The total number of patients was 229, with 68 (30%) receiving neoadjuvant chemotherapy and 161 (70%) receiving adjuvant chemotherapy. Lymphedema occurred in 15% of the neoadjuvant group vs 23% of the adjuvant group. “This was not significant,” Dr. Taghian said, “but what we found that was very strongly significant was that women who had residual positive lymph nodes after neoadjuvant chemotherapy had a significant, almost ninefold, increase for the development of lymphedema. So patients with residual positive lymph nodes after neoadjuvant chemotherapy should be closely monitored for lymphedema and possible early intervention for the condition.”

Conventional Precautionary Guidelines

Dr. Taghian also presented a review of studies of conventional precautionary guidelines for avoiding lymphedema.6 Recommendations include the avoidance of blood pressure readings, blood draws, infusions, or injections in the at-risk arm, as well as not flying a long distance without a compression sleeve and no repetitive movements.

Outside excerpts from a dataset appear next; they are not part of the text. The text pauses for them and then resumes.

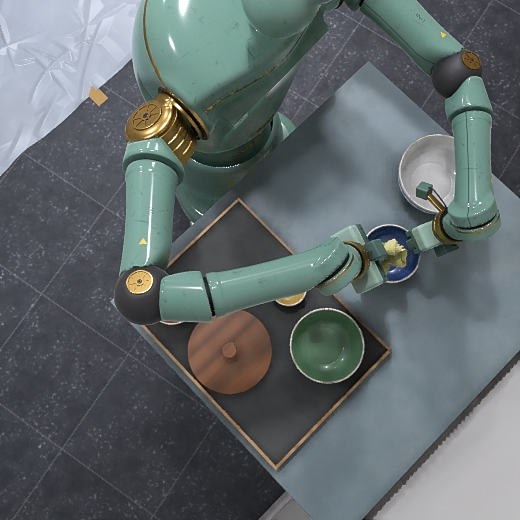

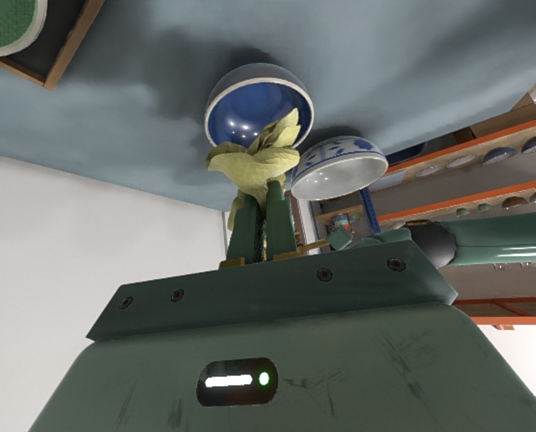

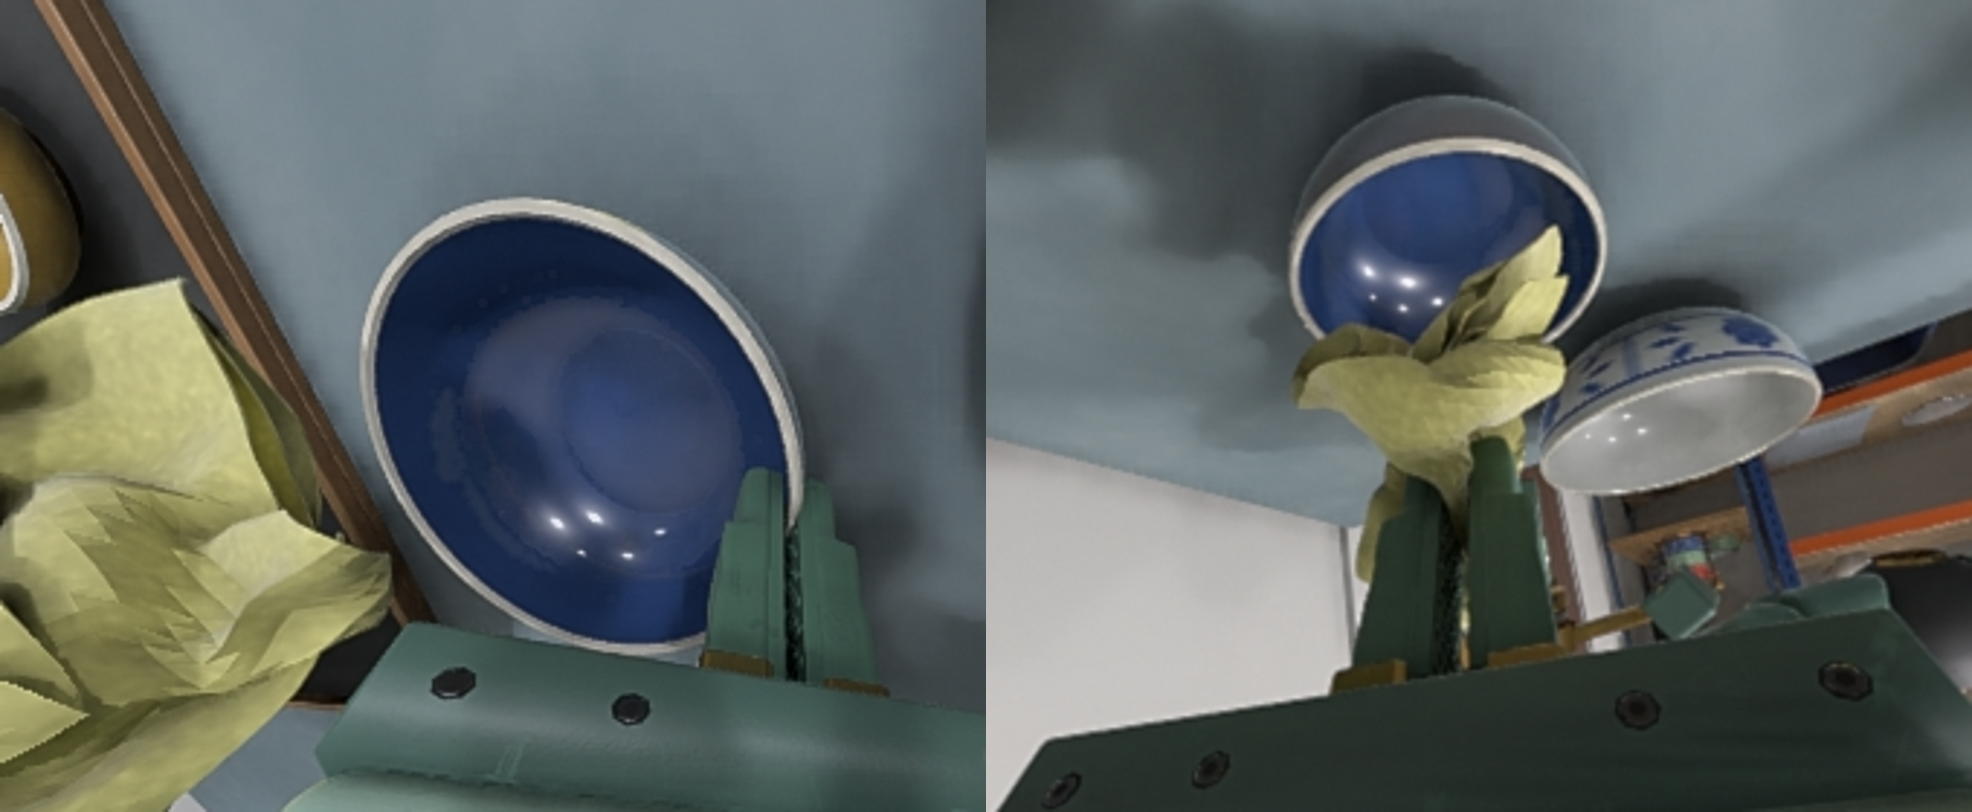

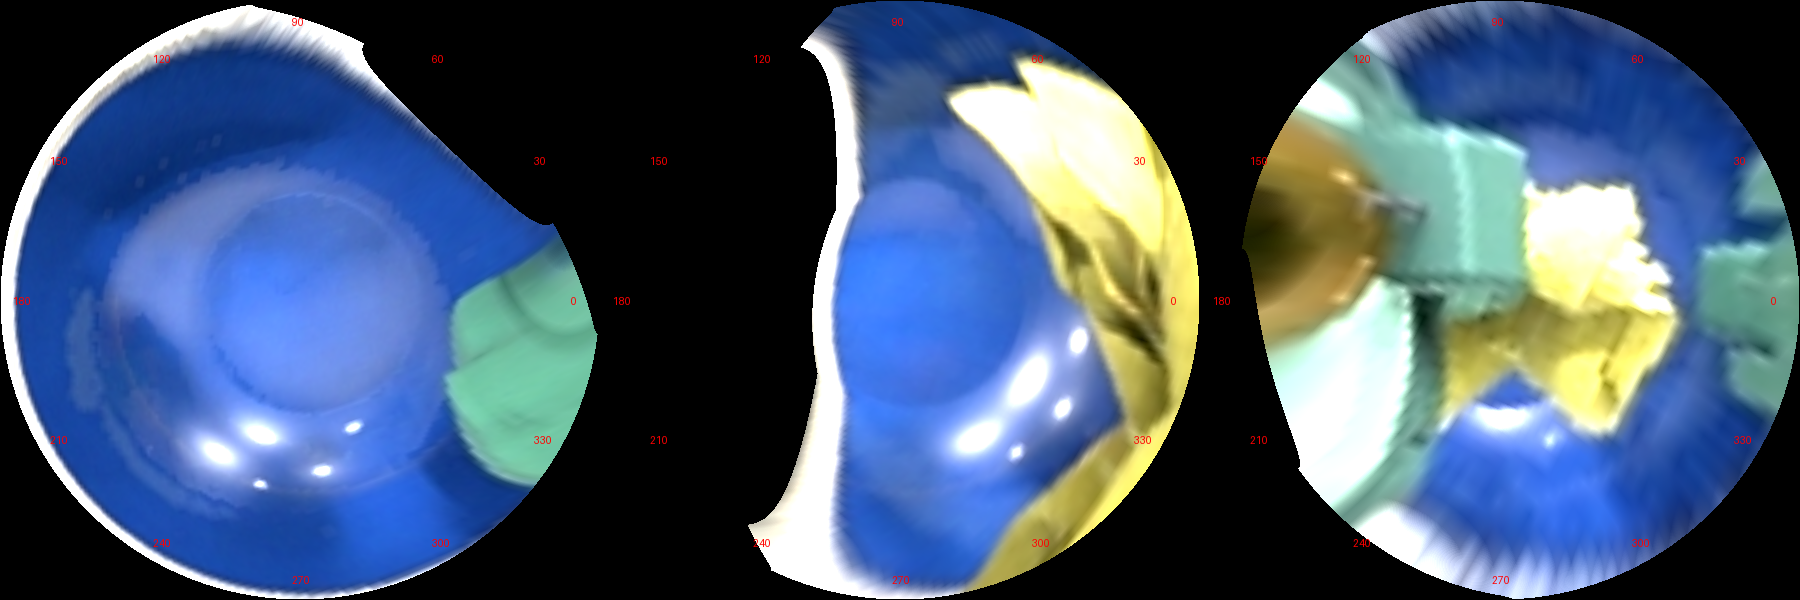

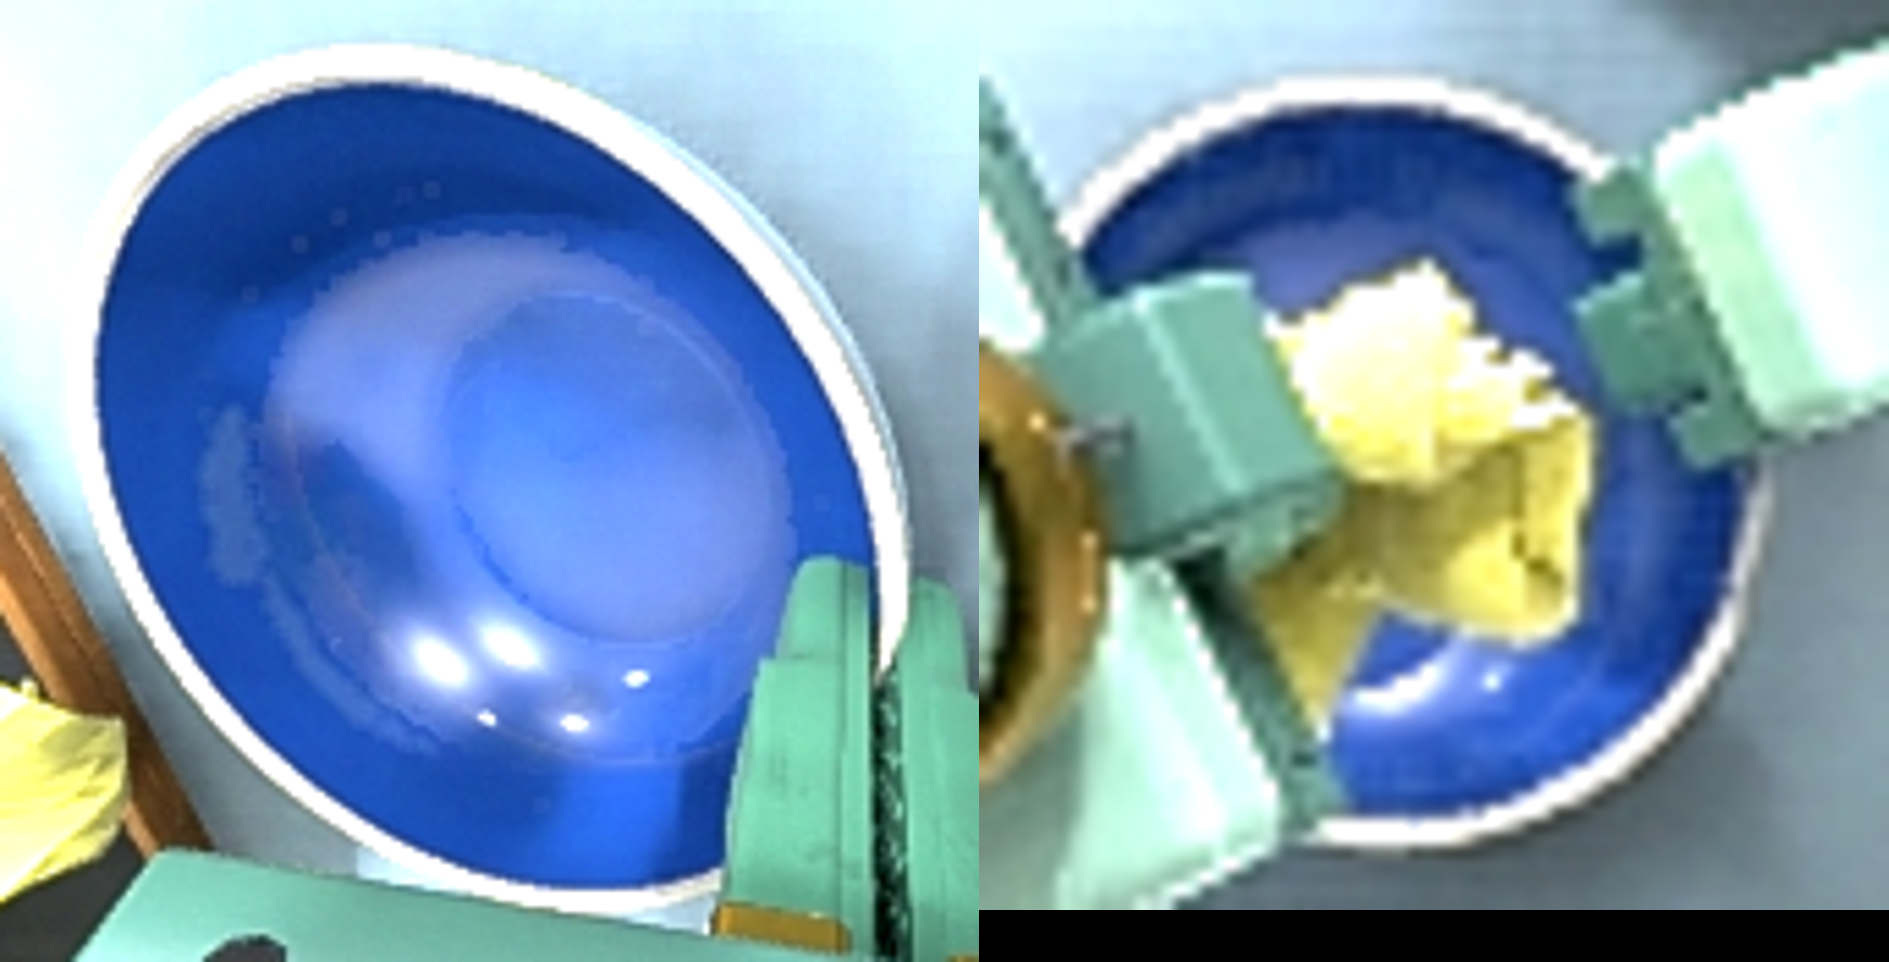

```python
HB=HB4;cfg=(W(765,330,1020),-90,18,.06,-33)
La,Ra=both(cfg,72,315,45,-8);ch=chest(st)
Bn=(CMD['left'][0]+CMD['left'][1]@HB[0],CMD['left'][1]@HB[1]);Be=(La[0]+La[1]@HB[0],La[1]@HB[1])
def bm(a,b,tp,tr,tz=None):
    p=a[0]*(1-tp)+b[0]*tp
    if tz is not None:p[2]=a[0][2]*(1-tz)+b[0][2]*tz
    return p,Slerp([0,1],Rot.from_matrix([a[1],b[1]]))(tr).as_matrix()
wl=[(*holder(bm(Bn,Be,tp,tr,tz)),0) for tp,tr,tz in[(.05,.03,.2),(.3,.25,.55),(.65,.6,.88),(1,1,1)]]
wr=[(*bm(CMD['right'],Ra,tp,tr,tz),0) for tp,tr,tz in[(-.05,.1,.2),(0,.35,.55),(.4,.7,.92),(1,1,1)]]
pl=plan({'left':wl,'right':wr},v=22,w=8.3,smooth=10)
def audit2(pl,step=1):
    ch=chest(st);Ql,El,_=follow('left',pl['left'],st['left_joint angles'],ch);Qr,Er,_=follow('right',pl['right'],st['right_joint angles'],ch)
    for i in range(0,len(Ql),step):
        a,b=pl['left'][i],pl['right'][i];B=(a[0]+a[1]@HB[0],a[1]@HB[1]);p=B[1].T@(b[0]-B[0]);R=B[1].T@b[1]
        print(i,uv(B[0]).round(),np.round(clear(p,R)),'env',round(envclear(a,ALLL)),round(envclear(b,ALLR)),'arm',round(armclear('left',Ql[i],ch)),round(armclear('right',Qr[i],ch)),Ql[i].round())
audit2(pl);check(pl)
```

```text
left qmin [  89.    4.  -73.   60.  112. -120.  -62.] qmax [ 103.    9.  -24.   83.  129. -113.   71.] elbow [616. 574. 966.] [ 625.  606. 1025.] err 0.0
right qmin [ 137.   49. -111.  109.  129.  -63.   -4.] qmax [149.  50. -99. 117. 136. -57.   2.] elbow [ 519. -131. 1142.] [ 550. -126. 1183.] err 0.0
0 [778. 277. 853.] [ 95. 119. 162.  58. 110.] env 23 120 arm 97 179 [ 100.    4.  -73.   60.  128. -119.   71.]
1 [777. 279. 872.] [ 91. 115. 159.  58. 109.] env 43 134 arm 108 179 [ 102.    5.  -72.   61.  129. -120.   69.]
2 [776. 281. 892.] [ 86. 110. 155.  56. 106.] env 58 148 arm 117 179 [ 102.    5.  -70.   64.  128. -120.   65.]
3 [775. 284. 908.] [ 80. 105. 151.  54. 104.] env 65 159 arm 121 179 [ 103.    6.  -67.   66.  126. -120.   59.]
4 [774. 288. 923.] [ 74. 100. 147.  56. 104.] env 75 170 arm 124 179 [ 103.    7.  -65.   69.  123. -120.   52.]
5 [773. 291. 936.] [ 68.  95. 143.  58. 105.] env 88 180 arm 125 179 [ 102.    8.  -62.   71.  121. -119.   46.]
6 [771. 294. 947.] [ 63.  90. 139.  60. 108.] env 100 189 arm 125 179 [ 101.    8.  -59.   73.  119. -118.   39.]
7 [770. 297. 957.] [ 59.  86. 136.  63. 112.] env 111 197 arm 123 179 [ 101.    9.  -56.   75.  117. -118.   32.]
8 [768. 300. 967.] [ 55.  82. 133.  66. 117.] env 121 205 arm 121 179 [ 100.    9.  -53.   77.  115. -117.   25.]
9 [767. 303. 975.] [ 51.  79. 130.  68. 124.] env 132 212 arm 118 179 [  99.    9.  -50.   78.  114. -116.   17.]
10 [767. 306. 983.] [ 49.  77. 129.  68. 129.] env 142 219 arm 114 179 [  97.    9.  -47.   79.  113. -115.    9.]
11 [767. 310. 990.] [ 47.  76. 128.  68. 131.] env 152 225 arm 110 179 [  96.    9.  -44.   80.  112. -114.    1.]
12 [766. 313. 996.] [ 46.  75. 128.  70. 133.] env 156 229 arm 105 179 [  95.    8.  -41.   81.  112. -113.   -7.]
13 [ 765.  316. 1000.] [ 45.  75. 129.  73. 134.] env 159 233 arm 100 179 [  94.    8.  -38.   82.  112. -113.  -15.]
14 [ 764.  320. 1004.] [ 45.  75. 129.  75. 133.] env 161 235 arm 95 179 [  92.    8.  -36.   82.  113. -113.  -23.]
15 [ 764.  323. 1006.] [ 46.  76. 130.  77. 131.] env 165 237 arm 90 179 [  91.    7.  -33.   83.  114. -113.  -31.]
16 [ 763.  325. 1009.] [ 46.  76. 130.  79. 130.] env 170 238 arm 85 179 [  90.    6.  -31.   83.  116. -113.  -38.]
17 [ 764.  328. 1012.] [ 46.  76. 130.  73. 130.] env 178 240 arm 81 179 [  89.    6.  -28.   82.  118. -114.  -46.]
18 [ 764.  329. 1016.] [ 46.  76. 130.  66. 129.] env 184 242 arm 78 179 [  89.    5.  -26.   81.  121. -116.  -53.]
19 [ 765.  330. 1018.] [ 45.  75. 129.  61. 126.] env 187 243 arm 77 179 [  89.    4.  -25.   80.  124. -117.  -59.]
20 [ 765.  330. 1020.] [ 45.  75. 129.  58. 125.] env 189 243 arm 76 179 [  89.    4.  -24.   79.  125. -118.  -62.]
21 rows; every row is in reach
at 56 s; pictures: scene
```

“There is a paucity of high-level scientific evidence supporting or refuting these precautionary measures and conflicting results among the studies that have been published,” he said. In addition, most of the published data are based on populations with a majority of patients receiving axillary lymph node dissection, but “nowadays, only 20% of patients have lymph node dissection,” he noted.

Lymphedema Risk Factors

Dr. Taghian concluded by listing 5 risk factors for the development of lymphedema identified by the Massachusetts General Lymphedema Studies Team among a modern, prospectively followed cohort of more than 4,000 ­patients:

  1. Axillary lymph node dissection [HR = 4.08, P < .0001]
  2. Regional lymph node irradiation [HR = 1.7, P = .025]
  3. Body mass index ≥ 30 kg/m2 at the time of diagnosis [HR = 1.06, P < .0001]
  4. Measured arm volume increase, relative volume change ≥3% to <10% within 3 months postoperatively [HR = 2.52–3.24, P < .01]
  5. Measured arm volume increase, relative volume change ≥5% to <10% at > 3 months postoperatively [HR = 2.97, P < .0001] ■

Disclosure: Dr. Taghian has received research funding from ImpediMed L-Dex.

References

1. Taghian A: Lymphedema after treatment for breast cancer: New approach to an old problem. 2016 Lynn Sage Breast Cancer Symposium. Presented September 22, 2016.

2. Sun F, Skolny MN, Swaroop MN, et al: The need for preoperative baseline arm measurement to accurately quantify breast cancer-related lymphedema. Breast Cancer Res Treat 157:229-240, 2016.

3. Warren LE, Miller CL, Horick N, et al: The impact of radiation therapy on the risk of lymphedema after treatment for breast cancer: A prospective cohort study. Int J Radiat Oncol Biol Phys 88:565-571, 2014.

4. Miller CL, Colwell AS, Horick N, et al: Immediate implant reconstruction is associated with a reduced risk of lymphedema compared to mastectomy alone: A prospective cohort study. Ann Surg 263:399-405, 2016.

5. Specht MC, Miller CL, Skolny MN, et al: Residual lymph node disease after neoadjuvant chemotherapy predicts an increased risk of lymphedema in node-positive breast cancer patients. Ann Surg Oncol 20:2835-2841, 2013.

6. Asdourian MS, Skolny MN, Brunelle C, et al: Precautions for breast cancer-related lymphedema: Risk from air travel, ipsilateral arm blood pressure measurements, skin puncture, extreme temperatures, and cellulitis. Lancet Oncol 17:e392-e405, 2016.